You can also do this from within RStudio Cloud. Yeah. So you can actually just type some code. It will kind of show you exactly what that function is. So if you did like question mark dplyr, or question mark ggplot2, that will open up in the help pane an example about that. So it will give you links to external resources, as well as some information about the package. You can also do that same syntax in terms of question mark, followed by the package name, and then tell it what are the functions you're looking at. So let's do annotate. So if I did on just one function, it will give a description, the example arguments that are available, the details, and a quick example of it.

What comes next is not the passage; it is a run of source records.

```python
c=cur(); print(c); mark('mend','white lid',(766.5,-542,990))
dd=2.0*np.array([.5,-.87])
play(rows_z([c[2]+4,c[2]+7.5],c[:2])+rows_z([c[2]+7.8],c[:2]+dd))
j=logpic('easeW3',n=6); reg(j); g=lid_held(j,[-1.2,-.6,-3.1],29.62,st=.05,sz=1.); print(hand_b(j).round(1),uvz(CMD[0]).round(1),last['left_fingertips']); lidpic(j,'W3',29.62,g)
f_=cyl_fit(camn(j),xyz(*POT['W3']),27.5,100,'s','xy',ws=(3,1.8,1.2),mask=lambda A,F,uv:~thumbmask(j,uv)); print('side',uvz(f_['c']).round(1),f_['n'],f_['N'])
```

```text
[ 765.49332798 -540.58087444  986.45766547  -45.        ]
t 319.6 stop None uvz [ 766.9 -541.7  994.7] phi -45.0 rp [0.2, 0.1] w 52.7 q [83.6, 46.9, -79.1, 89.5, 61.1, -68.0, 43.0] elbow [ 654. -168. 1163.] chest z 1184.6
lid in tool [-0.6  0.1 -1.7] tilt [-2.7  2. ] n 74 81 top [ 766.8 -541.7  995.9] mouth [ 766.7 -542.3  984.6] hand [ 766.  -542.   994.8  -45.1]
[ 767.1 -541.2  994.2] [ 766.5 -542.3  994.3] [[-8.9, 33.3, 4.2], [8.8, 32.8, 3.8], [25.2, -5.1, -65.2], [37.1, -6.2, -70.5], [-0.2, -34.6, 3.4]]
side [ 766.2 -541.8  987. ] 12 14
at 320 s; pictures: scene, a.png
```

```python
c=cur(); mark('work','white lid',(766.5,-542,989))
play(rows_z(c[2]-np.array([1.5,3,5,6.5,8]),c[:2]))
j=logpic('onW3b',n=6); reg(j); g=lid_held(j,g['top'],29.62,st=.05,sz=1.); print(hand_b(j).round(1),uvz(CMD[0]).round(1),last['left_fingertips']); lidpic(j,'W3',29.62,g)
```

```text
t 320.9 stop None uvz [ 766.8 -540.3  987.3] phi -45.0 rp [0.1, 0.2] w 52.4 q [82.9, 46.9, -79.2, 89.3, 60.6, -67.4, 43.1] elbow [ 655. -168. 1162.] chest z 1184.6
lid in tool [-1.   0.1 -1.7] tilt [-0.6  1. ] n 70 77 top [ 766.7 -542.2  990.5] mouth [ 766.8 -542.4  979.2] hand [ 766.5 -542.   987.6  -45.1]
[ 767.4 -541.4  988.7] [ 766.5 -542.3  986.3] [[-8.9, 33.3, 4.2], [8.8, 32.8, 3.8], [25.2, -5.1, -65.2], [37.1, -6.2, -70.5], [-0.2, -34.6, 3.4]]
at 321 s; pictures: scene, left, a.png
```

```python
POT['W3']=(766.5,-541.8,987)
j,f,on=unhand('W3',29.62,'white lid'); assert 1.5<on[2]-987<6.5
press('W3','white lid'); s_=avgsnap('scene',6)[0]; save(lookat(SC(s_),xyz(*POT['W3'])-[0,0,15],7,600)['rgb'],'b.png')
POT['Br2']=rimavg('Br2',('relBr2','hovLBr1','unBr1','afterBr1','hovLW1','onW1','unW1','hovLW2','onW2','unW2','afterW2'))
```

You can label a factor as anything. So someone's asking about labeling a factor as say like less than 24, as opposed to 24 written down as text. That label could be used as a character. So you could actually just type in less than 24. So example like factor x label, you know, less than 24. Something along those lines. This wouldn't actually give you the full code, but just an example of this is now a character vector and could be labeled that way.
Any of the free R training programs, courses, MOOCs, I'm a big fan of the cloud workspace, these primers, because you're able to do them super quickly and for free in terms of going to here to the basics, click on visualization, and you're able to get started with both kind of example queries, actually running code, and it will give you outputs here. So you can, you know, actually practice inside of a workspace or just go through these primers.